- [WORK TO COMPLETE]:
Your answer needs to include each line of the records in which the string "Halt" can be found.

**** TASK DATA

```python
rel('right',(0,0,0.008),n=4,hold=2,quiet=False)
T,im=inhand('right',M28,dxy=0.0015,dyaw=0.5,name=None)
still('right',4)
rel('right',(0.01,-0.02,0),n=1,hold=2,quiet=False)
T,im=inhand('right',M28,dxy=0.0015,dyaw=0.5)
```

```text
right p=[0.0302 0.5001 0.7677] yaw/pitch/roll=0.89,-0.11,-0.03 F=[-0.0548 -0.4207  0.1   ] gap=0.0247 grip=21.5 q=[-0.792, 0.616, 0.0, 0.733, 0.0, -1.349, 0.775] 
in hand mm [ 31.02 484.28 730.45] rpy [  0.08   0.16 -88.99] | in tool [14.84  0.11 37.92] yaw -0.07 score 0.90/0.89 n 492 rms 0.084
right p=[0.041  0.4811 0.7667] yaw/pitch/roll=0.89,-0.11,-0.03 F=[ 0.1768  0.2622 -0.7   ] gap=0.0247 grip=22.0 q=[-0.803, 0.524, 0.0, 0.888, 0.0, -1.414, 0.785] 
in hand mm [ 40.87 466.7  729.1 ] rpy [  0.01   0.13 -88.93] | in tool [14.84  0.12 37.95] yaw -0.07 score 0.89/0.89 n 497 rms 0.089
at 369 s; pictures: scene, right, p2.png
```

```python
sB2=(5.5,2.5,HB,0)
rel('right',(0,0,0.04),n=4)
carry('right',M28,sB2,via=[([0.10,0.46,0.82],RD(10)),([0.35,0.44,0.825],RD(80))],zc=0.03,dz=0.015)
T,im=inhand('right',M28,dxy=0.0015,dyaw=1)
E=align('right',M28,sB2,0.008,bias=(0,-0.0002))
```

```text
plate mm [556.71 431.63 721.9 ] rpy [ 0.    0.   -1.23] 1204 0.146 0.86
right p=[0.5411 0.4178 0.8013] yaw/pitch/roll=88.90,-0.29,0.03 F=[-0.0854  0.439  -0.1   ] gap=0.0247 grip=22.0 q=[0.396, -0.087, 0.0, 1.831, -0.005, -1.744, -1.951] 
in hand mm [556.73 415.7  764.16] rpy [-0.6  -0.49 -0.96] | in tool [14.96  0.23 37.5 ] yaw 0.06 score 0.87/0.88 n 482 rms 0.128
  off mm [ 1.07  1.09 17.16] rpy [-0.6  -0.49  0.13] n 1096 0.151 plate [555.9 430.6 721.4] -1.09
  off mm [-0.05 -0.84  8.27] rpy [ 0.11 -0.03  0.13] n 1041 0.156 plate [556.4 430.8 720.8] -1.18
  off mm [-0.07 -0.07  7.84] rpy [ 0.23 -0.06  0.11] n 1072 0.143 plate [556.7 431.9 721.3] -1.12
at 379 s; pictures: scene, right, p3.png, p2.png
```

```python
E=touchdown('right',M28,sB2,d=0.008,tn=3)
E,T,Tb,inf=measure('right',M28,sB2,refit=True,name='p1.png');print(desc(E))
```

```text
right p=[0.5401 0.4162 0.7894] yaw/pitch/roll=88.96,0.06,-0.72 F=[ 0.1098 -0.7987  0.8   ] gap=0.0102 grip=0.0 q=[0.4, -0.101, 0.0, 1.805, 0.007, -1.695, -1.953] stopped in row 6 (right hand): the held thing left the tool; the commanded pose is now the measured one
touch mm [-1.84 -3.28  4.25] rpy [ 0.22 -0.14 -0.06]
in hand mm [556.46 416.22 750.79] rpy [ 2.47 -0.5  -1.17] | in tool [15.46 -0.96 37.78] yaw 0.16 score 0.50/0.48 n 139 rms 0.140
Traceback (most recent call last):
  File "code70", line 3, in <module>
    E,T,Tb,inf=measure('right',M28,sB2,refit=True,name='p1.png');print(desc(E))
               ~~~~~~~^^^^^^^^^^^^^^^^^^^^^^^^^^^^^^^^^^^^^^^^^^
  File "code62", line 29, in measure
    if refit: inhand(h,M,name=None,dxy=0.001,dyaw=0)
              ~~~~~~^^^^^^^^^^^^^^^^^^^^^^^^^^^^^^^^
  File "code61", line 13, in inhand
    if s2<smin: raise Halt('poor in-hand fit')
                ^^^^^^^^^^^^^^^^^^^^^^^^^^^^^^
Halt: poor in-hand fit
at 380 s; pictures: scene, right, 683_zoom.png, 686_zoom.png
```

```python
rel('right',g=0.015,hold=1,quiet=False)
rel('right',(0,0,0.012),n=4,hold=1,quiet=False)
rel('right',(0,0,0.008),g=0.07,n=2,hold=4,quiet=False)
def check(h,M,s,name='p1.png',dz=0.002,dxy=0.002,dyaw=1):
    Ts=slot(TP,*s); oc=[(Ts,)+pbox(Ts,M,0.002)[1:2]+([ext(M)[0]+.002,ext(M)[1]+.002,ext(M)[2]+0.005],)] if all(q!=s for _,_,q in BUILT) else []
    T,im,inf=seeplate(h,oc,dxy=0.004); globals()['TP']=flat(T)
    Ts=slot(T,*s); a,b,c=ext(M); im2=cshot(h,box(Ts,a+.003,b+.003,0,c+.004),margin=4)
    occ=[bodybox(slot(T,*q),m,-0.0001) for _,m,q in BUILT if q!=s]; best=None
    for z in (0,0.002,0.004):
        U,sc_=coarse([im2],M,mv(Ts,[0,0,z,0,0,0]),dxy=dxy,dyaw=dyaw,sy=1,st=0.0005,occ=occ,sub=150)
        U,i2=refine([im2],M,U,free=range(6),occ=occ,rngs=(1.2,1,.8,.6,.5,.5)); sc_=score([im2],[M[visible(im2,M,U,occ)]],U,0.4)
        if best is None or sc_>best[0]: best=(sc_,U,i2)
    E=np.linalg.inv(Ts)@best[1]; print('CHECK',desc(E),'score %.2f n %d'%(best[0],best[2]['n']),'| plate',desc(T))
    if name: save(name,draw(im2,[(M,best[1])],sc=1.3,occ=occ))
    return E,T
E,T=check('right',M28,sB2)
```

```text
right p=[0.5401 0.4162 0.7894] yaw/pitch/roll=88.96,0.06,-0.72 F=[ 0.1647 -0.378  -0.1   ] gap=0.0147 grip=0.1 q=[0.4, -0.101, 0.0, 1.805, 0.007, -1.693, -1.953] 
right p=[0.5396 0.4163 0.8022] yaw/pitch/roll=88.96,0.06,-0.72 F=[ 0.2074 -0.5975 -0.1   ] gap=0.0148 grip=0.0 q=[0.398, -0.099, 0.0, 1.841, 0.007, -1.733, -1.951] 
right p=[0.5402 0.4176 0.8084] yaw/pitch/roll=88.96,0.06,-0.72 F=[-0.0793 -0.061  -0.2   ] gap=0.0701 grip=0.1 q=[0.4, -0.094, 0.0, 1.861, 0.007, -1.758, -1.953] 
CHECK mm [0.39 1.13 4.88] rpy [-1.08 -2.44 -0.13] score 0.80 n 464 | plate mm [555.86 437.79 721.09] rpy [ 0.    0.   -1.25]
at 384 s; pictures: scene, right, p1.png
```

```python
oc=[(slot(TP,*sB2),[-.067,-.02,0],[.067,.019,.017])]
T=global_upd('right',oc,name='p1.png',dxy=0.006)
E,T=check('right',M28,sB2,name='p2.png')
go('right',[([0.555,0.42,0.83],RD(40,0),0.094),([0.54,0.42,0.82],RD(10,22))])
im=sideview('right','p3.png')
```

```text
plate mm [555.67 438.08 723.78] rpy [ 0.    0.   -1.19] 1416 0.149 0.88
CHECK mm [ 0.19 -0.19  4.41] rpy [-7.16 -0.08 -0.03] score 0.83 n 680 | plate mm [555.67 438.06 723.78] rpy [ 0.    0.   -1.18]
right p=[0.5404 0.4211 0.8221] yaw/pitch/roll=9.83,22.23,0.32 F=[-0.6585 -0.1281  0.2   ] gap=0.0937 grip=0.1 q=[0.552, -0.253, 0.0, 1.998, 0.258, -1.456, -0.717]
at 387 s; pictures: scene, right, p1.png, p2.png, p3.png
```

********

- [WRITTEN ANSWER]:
    if s2<smin: raise Halt('poor in-hand fit')
Halt: poor in-hand fit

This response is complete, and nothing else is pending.